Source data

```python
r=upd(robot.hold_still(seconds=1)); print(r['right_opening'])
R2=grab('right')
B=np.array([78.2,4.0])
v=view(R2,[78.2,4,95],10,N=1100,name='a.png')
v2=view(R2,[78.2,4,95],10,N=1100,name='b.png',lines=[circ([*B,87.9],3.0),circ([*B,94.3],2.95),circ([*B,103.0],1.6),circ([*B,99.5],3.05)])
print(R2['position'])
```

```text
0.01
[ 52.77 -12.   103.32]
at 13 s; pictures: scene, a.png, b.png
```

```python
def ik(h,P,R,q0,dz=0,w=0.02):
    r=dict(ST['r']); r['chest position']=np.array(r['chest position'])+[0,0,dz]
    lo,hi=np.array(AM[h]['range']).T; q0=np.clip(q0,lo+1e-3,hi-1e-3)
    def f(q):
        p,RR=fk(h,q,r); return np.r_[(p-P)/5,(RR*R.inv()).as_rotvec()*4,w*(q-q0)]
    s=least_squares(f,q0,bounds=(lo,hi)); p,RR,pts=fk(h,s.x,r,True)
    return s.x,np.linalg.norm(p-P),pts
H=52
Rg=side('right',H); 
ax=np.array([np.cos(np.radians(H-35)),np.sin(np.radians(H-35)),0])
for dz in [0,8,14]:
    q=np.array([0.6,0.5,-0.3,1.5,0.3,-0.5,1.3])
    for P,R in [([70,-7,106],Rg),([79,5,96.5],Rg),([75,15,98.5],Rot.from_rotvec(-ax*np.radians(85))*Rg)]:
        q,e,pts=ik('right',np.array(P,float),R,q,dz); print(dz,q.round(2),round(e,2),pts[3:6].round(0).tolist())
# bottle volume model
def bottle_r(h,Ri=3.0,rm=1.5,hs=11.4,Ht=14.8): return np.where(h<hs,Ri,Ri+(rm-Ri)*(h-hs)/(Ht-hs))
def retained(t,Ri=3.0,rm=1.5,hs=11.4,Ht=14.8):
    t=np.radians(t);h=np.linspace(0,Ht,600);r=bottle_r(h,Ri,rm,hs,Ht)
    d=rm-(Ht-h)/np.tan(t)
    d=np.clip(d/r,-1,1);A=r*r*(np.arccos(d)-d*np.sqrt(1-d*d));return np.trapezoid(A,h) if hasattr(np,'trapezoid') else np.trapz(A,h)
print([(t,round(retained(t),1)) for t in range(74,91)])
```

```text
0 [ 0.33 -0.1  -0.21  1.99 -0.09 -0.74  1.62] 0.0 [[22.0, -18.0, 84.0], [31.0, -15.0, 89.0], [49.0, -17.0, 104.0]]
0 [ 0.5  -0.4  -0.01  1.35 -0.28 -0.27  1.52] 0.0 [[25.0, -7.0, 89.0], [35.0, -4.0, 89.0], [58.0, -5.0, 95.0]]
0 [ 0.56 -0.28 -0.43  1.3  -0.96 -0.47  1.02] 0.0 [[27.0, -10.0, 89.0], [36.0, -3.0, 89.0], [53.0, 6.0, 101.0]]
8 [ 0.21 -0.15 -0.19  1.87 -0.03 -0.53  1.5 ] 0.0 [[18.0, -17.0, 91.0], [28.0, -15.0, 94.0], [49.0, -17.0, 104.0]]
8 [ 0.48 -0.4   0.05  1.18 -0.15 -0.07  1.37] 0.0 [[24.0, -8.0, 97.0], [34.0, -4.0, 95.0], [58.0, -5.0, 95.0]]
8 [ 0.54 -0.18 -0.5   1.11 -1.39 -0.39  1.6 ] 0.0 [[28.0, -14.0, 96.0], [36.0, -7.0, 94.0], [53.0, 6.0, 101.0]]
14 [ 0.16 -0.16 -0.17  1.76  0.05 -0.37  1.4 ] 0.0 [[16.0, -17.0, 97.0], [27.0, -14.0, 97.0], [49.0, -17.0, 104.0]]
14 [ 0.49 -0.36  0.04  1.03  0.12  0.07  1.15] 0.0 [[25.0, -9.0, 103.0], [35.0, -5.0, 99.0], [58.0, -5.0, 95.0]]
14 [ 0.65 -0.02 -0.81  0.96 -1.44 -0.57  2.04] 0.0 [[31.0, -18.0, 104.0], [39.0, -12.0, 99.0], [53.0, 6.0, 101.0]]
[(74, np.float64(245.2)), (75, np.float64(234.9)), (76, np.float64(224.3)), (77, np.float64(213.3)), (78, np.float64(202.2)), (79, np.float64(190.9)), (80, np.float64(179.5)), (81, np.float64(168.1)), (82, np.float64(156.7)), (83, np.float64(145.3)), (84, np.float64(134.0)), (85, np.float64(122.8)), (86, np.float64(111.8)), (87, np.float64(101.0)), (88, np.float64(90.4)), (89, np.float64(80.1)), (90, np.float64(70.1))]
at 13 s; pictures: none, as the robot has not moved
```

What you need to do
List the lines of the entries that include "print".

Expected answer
r=upd(robot.hold_still(seconds=1)); print(r['right_opening'])
print(R2['position'])
        q,e,pts=ik('right',np.array(P,float),R,q,dz); print(dz,q.round(2),round(e,2),pts[3:6].round(0).tolist())
print([(t,round(retained(t),1)) for t in range(74,91)])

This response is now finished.